Тихие и чистые ребята важно ходили там, говорили о чем-то существенном, незнакомом мне, были объединены каким-то общим занятием, устремлены ввысь, к неведомым далям. Обстановка была торжественная: тонкие мальчишеские голоса слагались в хоры, певшие песню о родине, доносилась из-за закрытых дверей чья-то восторженная декламация. Два голоса — один читал, другой вторил. Они исполняли таким, образом стихи акына Джамбула.
Было ясно, что все они готовились к празднику Первомая.
Я никого здесь не знал, и никто не знал меня. Я был очень одинок, а они занимались делом, а я был ни при чем. Захотелось назад, на улицу, в компанию Пеки Демина, в его ватагу, шляться без дела по улицам, заводить толковищу и слушать бесконечно повторяющиеся, но всегда интересные военные истории.
И тут бабушка сказала с надеждой: «Может быть, изостудия?»
И открыла с надеждой высокую белую дверь.
Там, склонившись над большими белыми листами, время от времени подымая глаза, впиваясь ими в белый кувшин и вновь склоняясь над листами, неторопливо трудились пятнадцать — двадцать типов, или, говоря точнее, детей младшего и среднего школьного возраста.
Они рисовали кувшин.
Но меня-то интересовал череп.
На полке среди множества каких-то других, незначительных, предметов белел череп.
Я воткнул в него удивленные глаза.
Тогда я не мог понять, почему так неотвязно он приковал к себе мой взгляд. Понял позже. Просто в нем впервые открылась пугающая и как бы безобразно окарикатуренная тайна смерти.
Я смотрел и смотрел, а на втором плане, помнится, шелестел чей-то осторожный женский голос, видимо, старосты или секретаря студии. Голос объяснял:
— Надо представить работы, здесь свой конкурс, много желающих, надо пройти отбор…
Иногда вся жизнь кажется мне бесконечным конкурсом, сдачей экзаменов: справки, документы, работы. Как в детском маленьком бильярдике — катишься сквозь загородки, петляешь, гремишь шариком, обходя ловушки, стараешься попасть в лузу, где больше всего очков.
Череп, тишина, склонившиеся над листами притихшие мальчики и девочки.
— Садись и рисуй с другими. — Это говорит худой бледный человек, возраст которого не определишь: может, ему сорок, а может, шестьдесят.

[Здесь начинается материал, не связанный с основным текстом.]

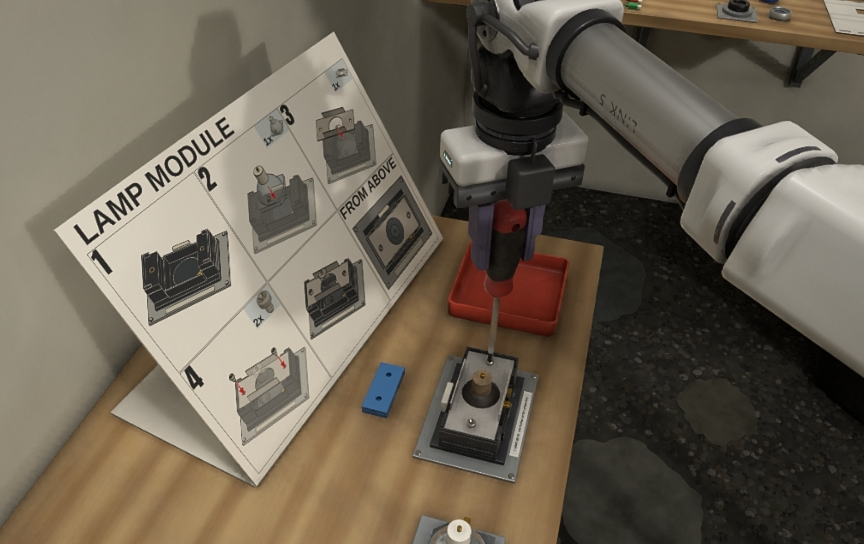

Гимнастерка без погон, белые волосы, лежащие венчиком на тусклом парафиновом лбу.
— А что рисовать? — спросил я.
— Что хочешь, хоть вот этот череп… Ты ведь не можешь от него оторваться.

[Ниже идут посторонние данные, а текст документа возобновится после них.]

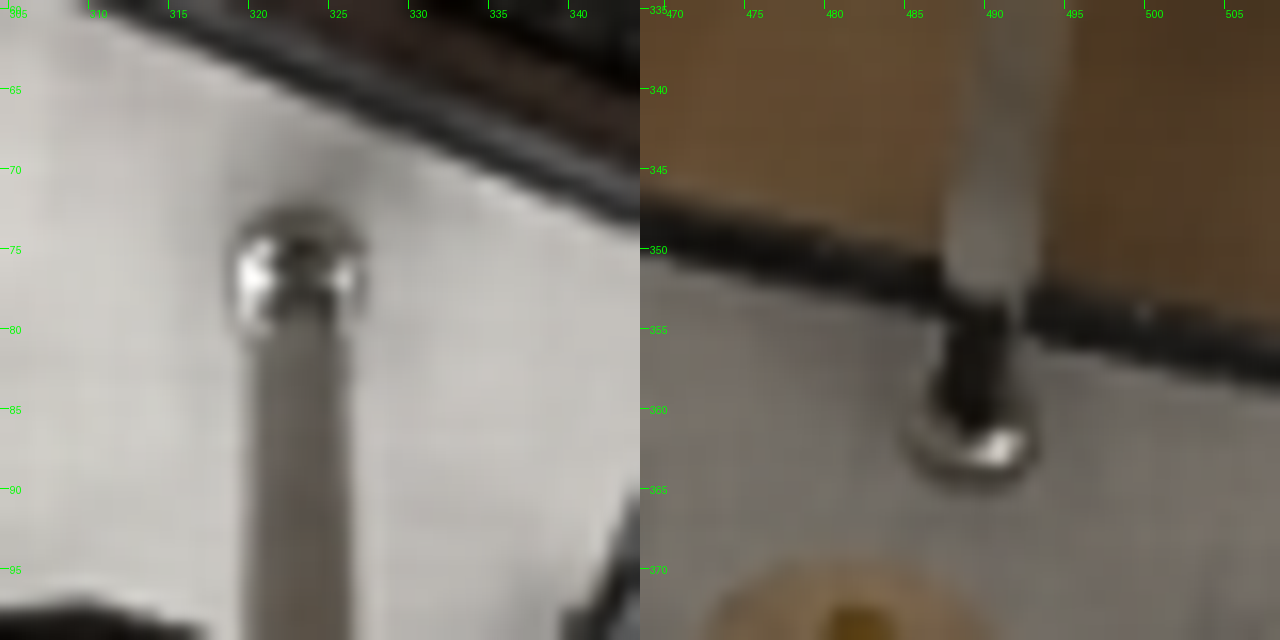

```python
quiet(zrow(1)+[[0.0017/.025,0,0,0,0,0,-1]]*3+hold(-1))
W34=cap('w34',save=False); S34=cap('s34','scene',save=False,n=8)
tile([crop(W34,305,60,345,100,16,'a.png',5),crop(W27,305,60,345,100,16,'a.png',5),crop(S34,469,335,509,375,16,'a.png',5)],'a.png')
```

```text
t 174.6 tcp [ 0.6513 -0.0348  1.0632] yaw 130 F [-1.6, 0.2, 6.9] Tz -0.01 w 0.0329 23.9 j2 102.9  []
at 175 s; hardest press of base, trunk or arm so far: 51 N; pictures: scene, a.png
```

— А из головы можно? Ну по памяти!
— Череп — это и есть голова, — спокойно рассматривая меня, сказал человек в гимнастерке. — Впрочем, что хочешь, то и рисуй. Что тебе в голову взбредет, что тебе воображение подскажет. Как у тебя с воображением?
— Не знаю, — сказал я.
Однако череп мне не захотелось рисовать, на него было интересно смотреть, но он отпугивал как предмет изображения. И я стал рисовать атаку на фашистский танк. Боец с гранатой полз навстречу танку с черным крестом.

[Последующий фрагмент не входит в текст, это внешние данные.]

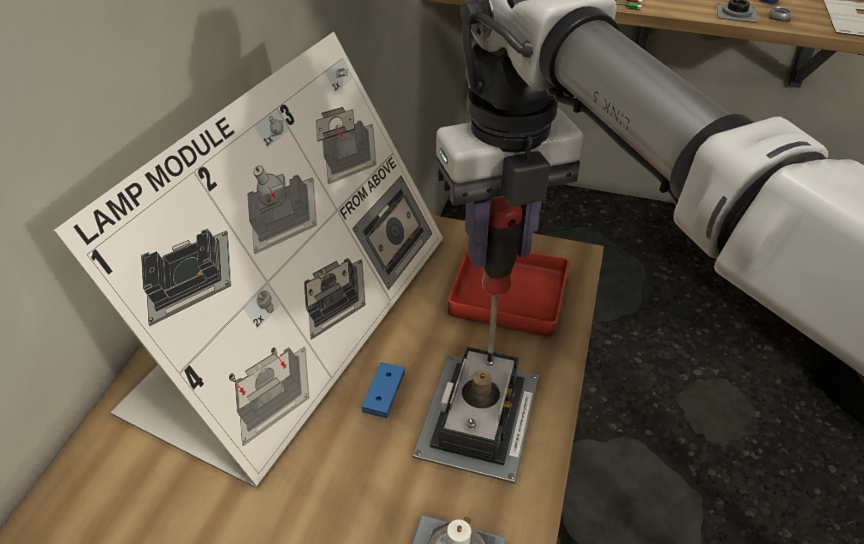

Все уже разошлись, а я еще рисовал. Преподаватель сидел на стуле, что-то читал и не торопил меня. Бабушка ждала за дверью. Закончив, я робко подошел к нему. Он внимательно сначала посмотрел на меня, будто не видел или не замечал меня в течение того часа, что я рисовал, потом посмотрел на мою работу.
Он еле заметно покачал головой. Я почувствовал, что подвиг бойца, изображенный мной, ему не показался.
Он склонился надо мной; я чувствовал его дыхание: запах ленинградского «Беломора», который мы смолили лишь по особо торжественным дням (повседневно курился «Прибой»).
Он спросил меня:
— Хочется?
Я не понял, смотрел на него выжидающе и даже чуть-чуть со страхом.
— Рисовать хочется?
Еще час назад я и не думал об этом занятии. Оно воспринималось как вид приятного, но не обязательного баловства. Но сейчас я уверовал: да, конечно, как же жить без этого? Наверное, это и есть моя судьба. Впрочем, тогда я вряд ли знал это слово, может, слышал и знал по звучанию, но не понимал его смысла.